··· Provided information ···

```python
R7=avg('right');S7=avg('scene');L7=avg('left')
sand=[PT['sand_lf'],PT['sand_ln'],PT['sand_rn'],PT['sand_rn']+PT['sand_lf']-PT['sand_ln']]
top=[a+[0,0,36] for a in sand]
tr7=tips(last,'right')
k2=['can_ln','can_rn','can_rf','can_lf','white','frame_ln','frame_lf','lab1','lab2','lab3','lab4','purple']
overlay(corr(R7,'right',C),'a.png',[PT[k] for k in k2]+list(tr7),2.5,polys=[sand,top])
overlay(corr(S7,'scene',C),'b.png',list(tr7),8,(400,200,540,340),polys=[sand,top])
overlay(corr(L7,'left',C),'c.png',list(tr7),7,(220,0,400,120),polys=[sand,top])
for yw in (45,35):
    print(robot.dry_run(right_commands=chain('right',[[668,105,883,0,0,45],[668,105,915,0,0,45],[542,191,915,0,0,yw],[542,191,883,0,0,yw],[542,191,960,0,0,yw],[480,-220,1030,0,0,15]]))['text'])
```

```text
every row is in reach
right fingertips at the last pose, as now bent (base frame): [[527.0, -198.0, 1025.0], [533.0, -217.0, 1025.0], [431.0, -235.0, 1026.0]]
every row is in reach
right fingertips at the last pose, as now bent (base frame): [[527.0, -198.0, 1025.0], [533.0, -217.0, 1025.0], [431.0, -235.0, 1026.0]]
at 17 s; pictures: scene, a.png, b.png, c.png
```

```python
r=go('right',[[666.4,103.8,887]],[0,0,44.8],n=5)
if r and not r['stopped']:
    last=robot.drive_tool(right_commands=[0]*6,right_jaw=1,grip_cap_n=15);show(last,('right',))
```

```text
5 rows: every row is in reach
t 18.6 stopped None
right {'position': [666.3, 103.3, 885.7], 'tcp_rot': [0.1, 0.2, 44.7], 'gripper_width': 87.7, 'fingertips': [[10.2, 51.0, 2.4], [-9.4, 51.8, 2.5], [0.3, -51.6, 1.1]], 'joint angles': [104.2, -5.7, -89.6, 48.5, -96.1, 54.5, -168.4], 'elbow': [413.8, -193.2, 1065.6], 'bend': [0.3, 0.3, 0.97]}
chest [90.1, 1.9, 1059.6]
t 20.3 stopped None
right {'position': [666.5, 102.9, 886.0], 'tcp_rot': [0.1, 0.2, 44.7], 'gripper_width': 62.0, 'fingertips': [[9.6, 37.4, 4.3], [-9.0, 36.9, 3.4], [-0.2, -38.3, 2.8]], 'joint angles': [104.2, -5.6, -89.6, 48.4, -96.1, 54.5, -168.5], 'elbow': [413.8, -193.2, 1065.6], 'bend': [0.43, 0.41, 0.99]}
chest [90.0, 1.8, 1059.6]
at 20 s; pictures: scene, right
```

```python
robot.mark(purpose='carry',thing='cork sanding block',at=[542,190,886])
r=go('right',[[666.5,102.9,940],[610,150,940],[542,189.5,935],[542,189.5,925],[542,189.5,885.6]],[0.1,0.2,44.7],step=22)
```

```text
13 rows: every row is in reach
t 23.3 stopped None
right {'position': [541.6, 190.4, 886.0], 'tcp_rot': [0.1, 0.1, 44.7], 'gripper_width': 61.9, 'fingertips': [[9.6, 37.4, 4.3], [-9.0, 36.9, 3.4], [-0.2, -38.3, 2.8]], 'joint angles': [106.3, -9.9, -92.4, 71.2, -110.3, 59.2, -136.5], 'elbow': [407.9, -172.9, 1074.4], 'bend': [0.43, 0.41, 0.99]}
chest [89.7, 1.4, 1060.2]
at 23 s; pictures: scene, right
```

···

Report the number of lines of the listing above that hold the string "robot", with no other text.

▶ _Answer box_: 3